Inside Chef’s headquarters in Seattle. (GeekWire Photo / Tom Krazit)

Chef landed in hot water last week when a #NoTechForICE activist flagged the company’s contract with immigration officials in a tweet. Tech contracts with ICE and CBP have become a lightning rod, largely due to the federal government’s family separation policy. Seth Vargo, a former Chef employee, was surprised to learn that some of the code he had written was now being used by immigration authorities.

On Sept. 19, Vargo deleted the code and removed its other owners, according to a Chef blog post. The result was Chef products failed for some customers. The company had resolved the issue by the following morning.

“Chef was found to have entered into an agreement with US Immigrations and Customs Enforcement (ICE), best known for their inhumane treatment, denial of basic human rights, and detaining children in cages,” Vargo wrote on GitHub. “In response, I have removed my code from the Chef ecosystem. I have a moral and ethical obligation to prevent my source from being used for evil.”

Vargo declined to comment on Chef’s decision to cancel the ICE and CBP contracts.

Chef is the latest company dragged into a political debate by the wave of employee activism that has been swelling over the past year. Last summer, Google decided not to renew a contract for the Pentagon’s Project Maven after 4,000 employees expressed concerns about their work being used for lethal purposes.

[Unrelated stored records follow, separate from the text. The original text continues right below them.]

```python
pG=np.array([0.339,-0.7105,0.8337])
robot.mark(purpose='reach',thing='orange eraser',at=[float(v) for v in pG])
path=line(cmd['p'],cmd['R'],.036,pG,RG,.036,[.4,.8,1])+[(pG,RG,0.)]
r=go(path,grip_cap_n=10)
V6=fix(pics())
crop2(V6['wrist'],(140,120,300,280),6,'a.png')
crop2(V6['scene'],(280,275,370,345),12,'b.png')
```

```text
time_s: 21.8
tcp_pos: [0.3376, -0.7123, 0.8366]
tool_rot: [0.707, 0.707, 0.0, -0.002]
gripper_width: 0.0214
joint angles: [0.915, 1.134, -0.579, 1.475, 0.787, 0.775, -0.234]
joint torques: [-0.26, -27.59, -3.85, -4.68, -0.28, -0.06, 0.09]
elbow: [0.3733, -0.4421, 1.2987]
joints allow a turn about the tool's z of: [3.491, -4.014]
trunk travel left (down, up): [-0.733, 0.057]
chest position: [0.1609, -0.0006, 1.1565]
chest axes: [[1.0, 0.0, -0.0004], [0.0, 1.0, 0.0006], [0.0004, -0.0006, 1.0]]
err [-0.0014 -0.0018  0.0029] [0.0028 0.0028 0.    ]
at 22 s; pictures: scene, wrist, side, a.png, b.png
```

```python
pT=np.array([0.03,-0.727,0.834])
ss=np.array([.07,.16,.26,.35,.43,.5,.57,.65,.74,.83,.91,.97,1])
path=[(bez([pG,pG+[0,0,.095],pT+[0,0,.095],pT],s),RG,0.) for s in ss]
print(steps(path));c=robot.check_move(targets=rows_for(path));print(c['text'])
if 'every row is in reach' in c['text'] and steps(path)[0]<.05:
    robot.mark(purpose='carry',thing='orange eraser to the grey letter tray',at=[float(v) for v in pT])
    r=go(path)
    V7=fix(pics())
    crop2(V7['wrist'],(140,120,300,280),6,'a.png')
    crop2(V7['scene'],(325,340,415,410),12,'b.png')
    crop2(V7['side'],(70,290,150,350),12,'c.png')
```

Protestors march from Amazon’s campus to Seattle City Hall as part of the Global Climate Strike. (GeekWire Photo / Monica Nickelsburg)

Last week, thousands of employees at Amazon, Google, and other tech companies walked out to demand their employers take bolder action to address the climate crisis. On the eve of the climate strike, Amazon unveiled its carbon footprint and new sustainability goals for the first time.

In the case of Chef and other cloud companies that base their work on open-source projects, political issues become even more complicated. Businesses that leverage an open-source community are subject to criticism and pressure from a broader group of software engineers.

Though employee activists have enjoyed early success, canceling government contracts can have unintended consequences, as Chef CTO Corey Scobie noted in a Sept. 20 blog post.

“What if the IT professionals tasked with their role inside ICE could actually help reduce the number of separated families by having visibility and the information they need to stop raids before they happened? I want so badly to believe that to be true,” he wrote. “The reality is, withholding access to better software and systems for IT departments doesn’t change the policies that agencies have been given by their commander in chief.”

Subpar software can have unintended consequences for the people impacted by the federal government’s policies. One reason immigration officials are struggling to reunite families separated at the border has to do with CBP’s software, according to reporting from the New York Times. The program was designed to identify immigrants as unaccompanied minors, individual adults, or families but the software does not have an option to classify families that have been separated as connected individuals. The result? The government doesn’t have a digital record of how separated family members are connected to one another.

Despite these nuances, companies are increasingly canceling government contracts in response to employee activism.

“I had hoped that traditional political checks and balances would provide remedy and that our relationship with our various government customers could avoid getting intermingled with these policies,” Crist wrote. “However, it is clear that checks and balances have not provided relief to the fundamental issues of the policies in question.”

GeekWire is in contact with Chef about the issue and will update this post with additional information as it’s available.